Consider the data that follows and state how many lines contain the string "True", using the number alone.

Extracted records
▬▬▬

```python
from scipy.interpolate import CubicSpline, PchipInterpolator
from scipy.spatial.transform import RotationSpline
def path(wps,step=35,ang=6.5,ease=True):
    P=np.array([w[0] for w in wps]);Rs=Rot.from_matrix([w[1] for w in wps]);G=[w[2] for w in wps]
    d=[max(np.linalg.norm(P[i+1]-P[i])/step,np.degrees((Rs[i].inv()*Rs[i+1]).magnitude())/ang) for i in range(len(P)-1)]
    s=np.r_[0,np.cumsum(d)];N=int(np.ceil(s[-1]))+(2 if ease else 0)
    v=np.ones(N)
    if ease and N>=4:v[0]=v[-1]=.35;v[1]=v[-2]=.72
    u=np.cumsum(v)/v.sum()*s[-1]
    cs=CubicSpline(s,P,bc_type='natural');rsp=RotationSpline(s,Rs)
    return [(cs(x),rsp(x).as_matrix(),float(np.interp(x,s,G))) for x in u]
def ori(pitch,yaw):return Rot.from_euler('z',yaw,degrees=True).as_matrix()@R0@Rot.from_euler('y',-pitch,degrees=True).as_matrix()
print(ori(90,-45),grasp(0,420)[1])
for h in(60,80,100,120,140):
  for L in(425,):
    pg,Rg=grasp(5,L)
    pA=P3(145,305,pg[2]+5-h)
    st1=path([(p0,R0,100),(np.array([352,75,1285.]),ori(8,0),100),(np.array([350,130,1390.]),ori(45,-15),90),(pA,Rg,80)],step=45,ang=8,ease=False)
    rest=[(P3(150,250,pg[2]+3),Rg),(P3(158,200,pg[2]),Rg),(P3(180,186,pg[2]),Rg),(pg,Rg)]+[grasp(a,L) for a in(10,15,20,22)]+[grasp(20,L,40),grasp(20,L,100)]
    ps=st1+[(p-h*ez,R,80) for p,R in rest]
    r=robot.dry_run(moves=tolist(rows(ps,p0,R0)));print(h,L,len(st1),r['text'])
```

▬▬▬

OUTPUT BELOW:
2